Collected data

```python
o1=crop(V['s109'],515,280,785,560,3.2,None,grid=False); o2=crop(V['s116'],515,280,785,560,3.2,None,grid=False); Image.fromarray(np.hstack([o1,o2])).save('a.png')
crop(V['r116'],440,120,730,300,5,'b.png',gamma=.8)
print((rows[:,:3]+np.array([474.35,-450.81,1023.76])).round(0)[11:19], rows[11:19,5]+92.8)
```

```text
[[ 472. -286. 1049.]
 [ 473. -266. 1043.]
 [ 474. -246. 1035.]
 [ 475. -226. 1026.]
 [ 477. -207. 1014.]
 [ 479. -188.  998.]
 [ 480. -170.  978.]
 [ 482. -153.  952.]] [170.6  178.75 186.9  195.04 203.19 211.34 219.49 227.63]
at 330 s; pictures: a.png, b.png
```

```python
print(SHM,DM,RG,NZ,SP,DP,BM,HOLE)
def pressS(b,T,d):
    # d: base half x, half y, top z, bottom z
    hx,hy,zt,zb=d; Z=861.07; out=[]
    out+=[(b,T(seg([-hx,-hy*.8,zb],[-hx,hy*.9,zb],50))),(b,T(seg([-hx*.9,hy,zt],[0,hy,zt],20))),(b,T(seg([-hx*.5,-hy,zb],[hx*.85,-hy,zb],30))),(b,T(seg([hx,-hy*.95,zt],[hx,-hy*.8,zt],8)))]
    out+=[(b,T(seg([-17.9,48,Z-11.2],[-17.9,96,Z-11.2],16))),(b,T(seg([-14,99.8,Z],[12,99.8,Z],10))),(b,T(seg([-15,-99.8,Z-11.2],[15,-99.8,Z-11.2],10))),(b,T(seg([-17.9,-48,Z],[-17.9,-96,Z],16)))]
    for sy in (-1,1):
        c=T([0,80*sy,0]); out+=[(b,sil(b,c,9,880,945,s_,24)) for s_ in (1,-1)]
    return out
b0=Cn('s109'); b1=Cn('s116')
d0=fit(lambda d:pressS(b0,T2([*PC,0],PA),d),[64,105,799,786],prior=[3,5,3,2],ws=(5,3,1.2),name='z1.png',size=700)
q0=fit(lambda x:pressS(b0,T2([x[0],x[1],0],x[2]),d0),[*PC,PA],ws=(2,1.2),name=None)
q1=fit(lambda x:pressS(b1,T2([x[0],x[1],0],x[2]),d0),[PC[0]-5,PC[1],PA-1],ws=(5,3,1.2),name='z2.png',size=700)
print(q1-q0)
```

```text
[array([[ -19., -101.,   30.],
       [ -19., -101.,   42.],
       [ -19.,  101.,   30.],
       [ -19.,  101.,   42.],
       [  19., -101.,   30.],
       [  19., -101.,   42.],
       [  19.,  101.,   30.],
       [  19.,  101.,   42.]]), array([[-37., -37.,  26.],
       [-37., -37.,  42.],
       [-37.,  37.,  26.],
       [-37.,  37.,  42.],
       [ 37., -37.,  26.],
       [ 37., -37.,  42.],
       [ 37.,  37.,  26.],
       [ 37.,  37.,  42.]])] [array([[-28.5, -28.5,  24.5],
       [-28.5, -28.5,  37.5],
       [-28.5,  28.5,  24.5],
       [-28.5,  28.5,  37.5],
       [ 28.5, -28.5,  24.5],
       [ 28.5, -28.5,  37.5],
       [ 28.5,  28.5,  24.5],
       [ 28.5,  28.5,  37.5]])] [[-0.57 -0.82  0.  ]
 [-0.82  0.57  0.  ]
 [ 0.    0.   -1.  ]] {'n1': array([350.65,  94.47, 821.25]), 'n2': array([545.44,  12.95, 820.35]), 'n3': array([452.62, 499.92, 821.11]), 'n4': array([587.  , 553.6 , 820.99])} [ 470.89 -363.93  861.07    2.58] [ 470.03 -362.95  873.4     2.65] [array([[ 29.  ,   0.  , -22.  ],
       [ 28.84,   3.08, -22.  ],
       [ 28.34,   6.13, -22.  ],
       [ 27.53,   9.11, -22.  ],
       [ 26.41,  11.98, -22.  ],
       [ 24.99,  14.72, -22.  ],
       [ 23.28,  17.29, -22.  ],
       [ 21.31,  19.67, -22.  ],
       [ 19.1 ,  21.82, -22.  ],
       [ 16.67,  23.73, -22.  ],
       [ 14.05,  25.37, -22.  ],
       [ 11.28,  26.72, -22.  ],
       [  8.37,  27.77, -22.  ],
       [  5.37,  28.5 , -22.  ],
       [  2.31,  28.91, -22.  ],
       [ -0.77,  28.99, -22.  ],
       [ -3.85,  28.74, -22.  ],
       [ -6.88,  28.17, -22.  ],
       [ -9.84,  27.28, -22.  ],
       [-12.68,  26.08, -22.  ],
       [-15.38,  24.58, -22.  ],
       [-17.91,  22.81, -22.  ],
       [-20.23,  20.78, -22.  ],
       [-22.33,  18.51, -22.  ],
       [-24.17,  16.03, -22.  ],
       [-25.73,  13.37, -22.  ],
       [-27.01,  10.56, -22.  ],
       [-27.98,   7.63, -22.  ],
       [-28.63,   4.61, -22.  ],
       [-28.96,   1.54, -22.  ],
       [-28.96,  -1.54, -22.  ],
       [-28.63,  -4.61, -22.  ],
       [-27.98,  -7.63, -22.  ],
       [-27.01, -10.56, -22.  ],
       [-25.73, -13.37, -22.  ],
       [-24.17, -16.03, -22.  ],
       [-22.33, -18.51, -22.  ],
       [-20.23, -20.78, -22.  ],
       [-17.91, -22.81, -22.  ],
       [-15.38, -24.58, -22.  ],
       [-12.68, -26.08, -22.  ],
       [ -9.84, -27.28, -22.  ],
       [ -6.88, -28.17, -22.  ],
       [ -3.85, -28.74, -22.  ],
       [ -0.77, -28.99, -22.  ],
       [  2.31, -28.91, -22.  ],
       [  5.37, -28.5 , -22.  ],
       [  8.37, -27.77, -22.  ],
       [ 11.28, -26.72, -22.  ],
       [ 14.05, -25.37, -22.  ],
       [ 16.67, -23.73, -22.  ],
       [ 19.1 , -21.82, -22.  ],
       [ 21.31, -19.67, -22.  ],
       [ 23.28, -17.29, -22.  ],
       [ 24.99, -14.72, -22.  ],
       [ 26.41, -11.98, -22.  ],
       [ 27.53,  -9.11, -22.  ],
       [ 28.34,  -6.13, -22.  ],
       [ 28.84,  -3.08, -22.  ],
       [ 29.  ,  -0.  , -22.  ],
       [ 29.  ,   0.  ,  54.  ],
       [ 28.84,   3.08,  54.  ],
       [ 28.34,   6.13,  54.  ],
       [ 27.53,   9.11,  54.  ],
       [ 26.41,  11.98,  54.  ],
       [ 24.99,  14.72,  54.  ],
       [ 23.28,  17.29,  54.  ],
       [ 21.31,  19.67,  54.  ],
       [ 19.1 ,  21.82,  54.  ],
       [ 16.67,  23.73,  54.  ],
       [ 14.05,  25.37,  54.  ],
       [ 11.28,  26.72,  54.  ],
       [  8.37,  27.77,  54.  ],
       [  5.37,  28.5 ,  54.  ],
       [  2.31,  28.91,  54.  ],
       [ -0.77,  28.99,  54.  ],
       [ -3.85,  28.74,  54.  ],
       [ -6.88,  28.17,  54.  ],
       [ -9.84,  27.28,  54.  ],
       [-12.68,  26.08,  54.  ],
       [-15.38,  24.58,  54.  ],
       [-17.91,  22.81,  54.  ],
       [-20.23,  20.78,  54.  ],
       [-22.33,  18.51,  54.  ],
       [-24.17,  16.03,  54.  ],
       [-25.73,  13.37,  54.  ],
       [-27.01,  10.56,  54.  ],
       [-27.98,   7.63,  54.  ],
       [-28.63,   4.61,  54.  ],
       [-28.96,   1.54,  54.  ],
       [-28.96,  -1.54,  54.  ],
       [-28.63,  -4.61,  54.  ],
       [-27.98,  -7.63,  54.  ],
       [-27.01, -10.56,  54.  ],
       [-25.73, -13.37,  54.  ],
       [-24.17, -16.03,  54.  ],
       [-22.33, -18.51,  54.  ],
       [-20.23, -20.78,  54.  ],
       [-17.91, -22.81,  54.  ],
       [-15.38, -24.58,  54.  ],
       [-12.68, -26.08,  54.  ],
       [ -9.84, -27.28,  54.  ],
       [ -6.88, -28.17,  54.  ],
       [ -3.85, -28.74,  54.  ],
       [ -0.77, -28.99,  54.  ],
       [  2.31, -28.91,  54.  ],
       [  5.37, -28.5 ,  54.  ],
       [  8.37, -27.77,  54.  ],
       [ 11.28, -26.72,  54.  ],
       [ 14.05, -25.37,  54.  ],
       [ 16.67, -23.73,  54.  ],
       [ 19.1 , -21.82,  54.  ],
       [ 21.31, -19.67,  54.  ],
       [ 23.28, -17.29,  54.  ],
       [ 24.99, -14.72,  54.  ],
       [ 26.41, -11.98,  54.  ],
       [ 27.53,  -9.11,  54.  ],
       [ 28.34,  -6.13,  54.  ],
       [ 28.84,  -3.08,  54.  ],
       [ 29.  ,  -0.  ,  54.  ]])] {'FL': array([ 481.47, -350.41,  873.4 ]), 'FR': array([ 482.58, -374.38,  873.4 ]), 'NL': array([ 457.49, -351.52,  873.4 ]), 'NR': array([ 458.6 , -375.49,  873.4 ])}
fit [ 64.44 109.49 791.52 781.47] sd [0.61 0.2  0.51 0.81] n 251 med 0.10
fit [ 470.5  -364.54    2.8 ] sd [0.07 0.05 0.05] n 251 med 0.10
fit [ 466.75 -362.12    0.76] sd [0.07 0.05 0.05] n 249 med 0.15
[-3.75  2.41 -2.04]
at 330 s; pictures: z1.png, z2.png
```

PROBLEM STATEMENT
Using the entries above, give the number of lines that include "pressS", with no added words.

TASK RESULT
4